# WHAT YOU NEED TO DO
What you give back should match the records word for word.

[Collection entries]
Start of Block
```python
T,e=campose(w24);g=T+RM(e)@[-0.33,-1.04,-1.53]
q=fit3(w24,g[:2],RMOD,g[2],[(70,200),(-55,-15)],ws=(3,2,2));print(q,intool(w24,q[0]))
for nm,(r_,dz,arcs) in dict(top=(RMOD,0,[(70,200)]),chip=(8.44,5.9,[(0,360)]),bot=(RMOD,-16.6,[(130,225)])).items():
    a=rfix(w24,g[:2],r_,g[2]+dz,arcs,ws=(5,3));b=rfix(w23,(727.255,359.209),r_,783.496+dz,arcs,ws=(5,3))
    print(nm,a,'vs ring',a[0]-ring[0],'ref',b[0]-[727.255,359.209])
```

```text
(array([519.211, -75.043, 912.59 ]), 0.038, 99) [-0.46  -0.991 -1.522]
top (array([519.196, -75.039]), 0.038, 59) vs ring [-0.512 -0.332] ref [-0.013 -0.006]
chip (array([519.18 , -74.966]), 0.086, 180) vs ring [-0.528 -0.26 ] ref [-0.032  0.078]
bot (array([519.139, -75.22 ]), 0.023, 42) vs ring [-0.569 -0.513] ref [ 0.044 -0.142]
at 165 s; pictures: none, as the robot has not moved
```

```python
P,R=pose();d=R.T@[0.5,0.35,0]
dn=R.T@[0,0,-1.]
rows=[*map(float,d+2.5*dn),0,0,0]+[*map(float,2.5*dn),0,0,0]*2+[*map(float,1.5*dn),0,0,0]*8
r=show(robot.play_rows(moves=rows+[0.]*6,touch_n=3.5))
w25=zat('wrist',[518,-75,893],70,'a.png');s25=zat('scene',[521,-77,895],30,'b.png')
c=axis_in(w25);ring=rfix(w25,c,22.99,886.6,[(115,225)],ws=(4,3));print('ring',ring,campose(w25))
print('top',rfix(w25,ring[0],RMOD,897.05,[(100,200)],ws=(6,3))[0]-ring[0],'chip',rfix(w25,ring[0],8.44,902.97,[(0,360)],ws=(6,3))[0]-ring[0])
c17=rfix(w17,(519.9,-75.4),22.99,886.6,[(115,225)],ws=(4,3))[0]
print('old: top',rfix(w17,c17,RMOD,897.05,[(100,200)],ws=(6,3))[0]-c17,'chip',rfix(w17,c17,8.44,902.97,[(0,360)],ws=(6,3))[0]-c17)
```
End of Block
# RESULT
```python
T,e=campose(w24);g=T+RM(e)@[-0.33,-1.04,-1.53]
q=fit3(w24,g[:2],RMOD,g[2],[(70,200),(-55,-15)],ws=(3,2,2));print(q,intool(w24,q[0]))
for nm,(r_,dz,arcs) in dict(top=(RMOD,0,[(70,200)]),chip=(8.44,5.9,[(0,360)]),bot=(RMOD,-16.6,[(130,225)])).items():
    a=rfix(w24,g[:2],r_,g[2]+dz,arcs,ws=(5,3));b=rfix(w23,(727.255,359.209),r_,783.496+dz,arcs,ws=(5,3))
    print(nm,a,'vs ring',a[0]-ring[0],'ref',b[0]-[727.255,359.209])
```

```text
(array([519.211, -75.043, 912.59 ]), 0.038, 99) [-0.46  -0.991 -1.522]
top (array([519.196, -75.039]), 0.038, 59) vs ring [-0.512 -0.332] ref [-0.013 -0.006]
chip (array([519.18 , -74.966]), 0.086, 180) vs ring [-0.528 -0.26 ] ref [-0.032  0.078]
bot (array([519.139, -75.22 ]), 0.023, 42) vs ring [-0.569 -0.513] ref [ 0.044 -0.142]
at 165 s; pictures: none, as the robot has not moved
```

```python
P,R=pose();d=R.T@[0.5,0.35,0]
dn=R.T@[0,0,-1.]
rows=[*map(float,d+2.5*dn),0,0,0]+[*map(float,2.5*dn),0,0,0]*2+[*map(float,1.5*dn),0,0,0]*8
r=show(robot.play_rows(moves=rows+[0.]*6,touch_n=3.5))
w25=zat('wrist',[518,-75,893],70,'a.png');s25=zat('scene',[521,-77,895],30,'b.png')
c=axis_in(w25);ring=rfix(w25,c,22.99,886.6,[(115,225)],ws=(4,3));print('ring',ring,campose(w25))
print('top',rfix(w25,ring[0],RMOD,897.05,[(100,200)],ws=(6,3))[0]-ring[0],'chip',rfix(w25,ring[0],8.44,902.97,[(0,360)],ws=(6,3))[0]-ring[0])
c17=rfix(w17,(519.9,-75.4),22.99,886.6,[(115,225)],ws=(4,3))[0]
print('old: top',rfix(w17,c17,RMOD,897.05,[(100,200)],ws=(6,3))[0]-c17,'chip',rfix(w17,c17,8.44,902.97,[(0,360)],ws=(6,3))[0]-c17)
```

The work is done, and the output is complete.